There’s a lot of this kind of thing going on in Scandal, on the main stage and in the margins: people acting strong because they feel weak, and doing things that are brazenly illegal, and sometimes emotionally sadistic to boot. They make politics personal in the most mortifying ways. Cyrus has spent much of this season alternately pandering to and manipulating his young journalist husband, James Novak (Dan Bucatinsky). He got James the baby he wanted, not because Cyrus wanted a baby (he hates kids) but to keep James from investigating the Defiance scandal.

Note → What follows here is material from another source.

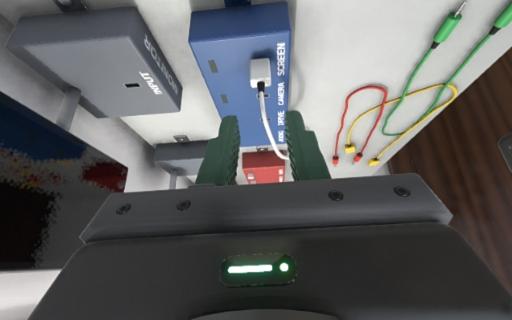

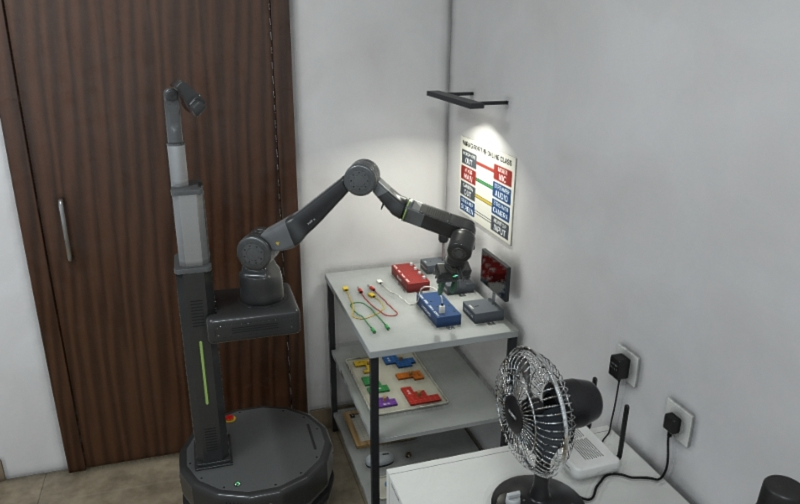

Late in the season, when Fitz’s wife Mellie Grant (Bellamy Young) decided to go public and reveal that her husband had been embroiled in a long-term adulterous affair, she chose James to break the news, symbolically hurting her husband’s enablers, and by extension the entire administration.
The show is as concerned with the unconscious reasons behind people’s decisions as Mad Men; but because it’s mainly a political soap with case-of-the-week elements (Olivia’s firm is often called on to clear wrongly-stained reputations), and because the plots are so knowingly outrageous, it rarely gets credit for its astuteness. As the A.V. Club’s Ryan McGee observed, “This is a series filled with hyper-competent people that can fix anything except the gnawing feeling they deserve the pain heaped upon them.” The show’s characters all put up steely facades, but we’re aware of how much fear and misery they’re hiding. The show’s filmmaking builds this idea right into the visuals. In every episode there are dozens of shots that put a speaker in the same frame as his or her reflection, as glimpsed in a mirror, a windowpane, or a bit of foreground door glass: the image and the reality uneasily coexisting.

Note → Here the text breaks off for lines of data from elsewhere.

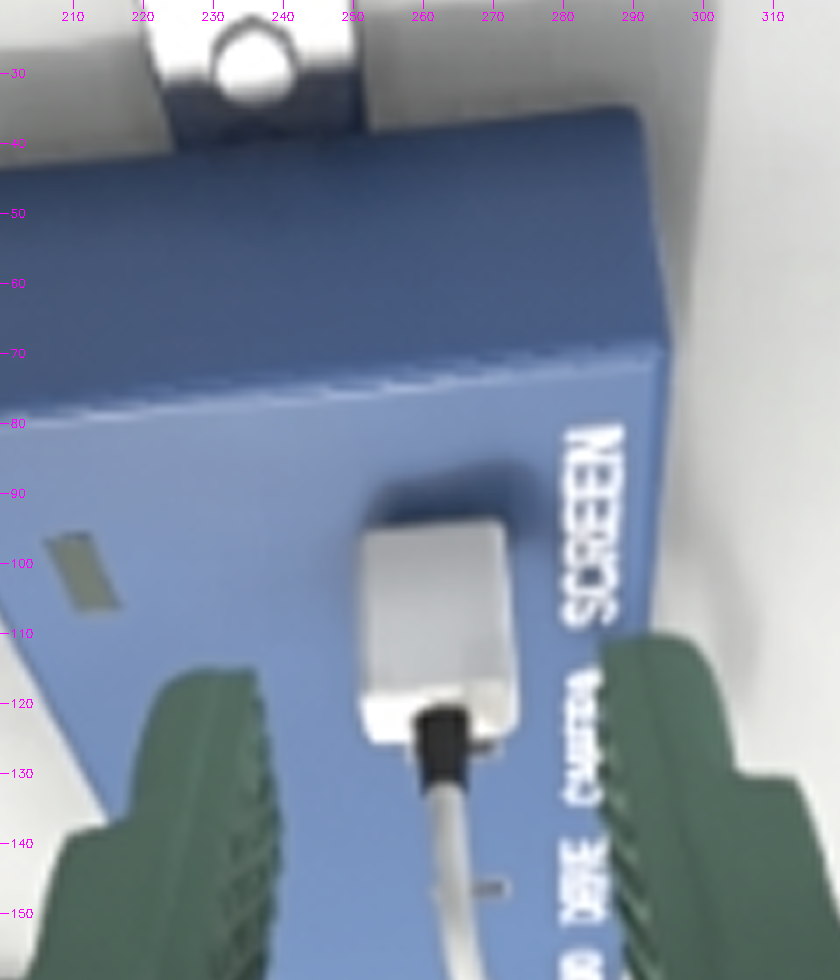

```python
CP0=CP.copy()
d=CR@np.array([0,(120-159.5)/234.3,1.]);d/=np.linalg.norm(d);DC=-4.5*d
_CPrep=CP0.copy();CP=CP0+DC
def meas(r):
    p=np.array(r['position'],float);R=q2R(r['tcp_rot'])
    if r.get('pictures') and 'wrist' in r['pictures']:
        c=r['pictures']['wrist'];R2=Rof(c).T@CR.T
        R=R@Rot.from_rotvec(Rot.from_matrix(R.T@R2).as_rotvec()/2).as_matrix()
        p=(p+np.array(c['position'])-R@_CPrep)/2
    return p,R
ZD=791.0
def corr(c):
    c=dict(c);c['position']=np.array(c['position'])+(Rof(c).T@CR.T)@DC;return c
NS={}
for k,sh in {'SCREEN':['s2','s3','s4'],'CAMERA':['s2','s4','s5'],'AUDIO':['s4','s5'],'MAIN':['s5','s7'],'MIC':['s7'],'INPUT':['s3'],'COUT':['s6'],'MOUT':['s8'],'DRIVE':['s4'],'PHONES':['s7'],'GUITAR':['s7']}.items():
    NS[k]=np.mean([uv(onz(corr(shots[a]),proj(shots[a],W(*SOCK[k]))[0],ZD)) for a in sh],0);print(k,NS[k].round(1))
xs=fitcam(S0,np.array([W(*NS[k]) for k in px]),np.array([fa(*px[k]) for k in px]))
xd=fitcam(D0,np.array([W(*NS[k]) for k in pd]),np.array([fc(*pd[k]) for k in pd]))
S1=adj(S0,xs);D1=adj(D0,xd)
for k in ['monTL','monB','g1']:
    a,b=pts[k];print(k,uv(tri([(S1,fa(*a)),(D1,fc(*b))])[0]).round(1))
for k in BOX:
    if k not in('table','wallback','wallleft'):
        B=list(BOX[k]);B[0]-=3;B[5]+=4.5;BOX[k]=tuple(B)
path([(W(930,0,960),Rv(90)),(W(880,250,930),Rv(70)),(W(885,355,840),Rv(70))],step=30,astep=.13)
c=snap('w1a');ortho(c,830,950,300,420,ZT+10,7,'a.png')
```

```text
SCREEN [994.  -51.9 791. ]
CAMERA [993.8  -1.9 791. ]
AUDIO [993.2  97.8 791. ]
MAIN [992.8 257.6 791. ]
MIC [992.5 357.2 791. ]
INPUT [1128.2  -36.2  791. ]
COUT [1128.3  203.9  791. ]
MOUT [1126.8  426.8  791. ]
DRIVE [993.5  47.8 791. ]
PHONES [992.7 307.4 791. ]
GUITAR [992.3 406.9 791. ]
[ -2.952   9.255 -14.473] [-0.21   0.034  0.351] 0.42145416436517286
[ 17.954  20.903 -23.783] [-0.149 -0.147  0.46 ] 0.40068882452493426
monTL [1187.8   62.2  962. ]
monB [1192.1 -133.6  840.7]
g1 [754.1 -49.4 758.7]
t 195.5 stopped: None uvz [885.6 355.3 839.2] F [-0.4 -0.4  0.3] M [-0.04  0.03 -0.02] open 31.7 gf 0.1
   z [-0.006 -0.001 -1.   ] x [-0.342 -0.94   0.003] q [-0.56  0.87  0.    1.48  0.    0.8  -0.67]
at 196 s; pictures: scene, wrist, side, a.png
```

It’s surely no accident that Olivia herself seems like a broken person, and alternates between helping and manipulating other broken people. The show has gradually revealed that her cultishly loyal employees were all, in some sense, cast off by life, or made to feel ruined or small. Her relationship with Huck, a man who attends AA-like meetings because he’s addicted to violence, might be the most extreme, fascinating example of her still-mysterious psychology. She gave Huck a sense of purpose and a new identity, but she also established a hold on him that will be very hard to break, and his activities on behalf of her firm are often disturbing: stalkings, intimidations, burglaries and the like. Olivia is a savior and destroyer, in some ways as cold and controlling a mother figure to her workers as Fitz’s father was to him. She only seems as though she humanized him; what she really did was treat an attack dog with enough kindness to turn him into her pet. Does she really love Huck, or any of her employees, or any of her colleagues? Does she really love Fitz? Does Fitz really love her? Or is every kind of affection expressed on this show just a different flavor of need?

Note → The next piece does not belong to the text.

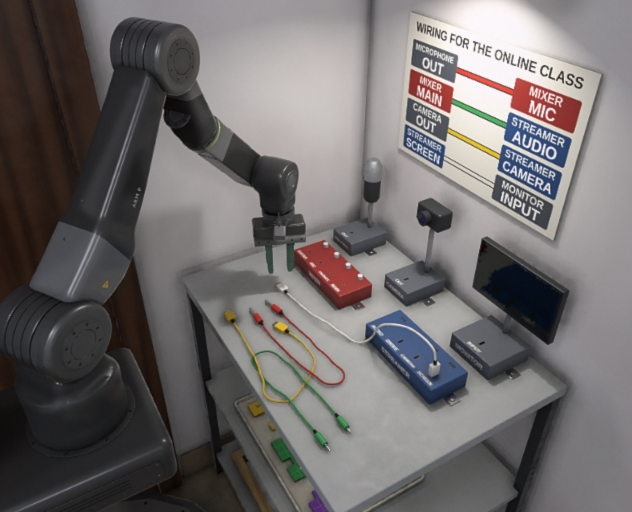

Nearly all of the major characters are fascinatingly screwed up. You feel for them even when they treat each other cruelly. Their private pain, which periodically erupts during arguments and confessions, lends what might have been a forgettable nighttime soap a touch of tragic poetry. These people are all their own worst enemies. It’s not their fault, but it’s their responsibility. Stand close enough to the TV screen and you can see one more reflection in it.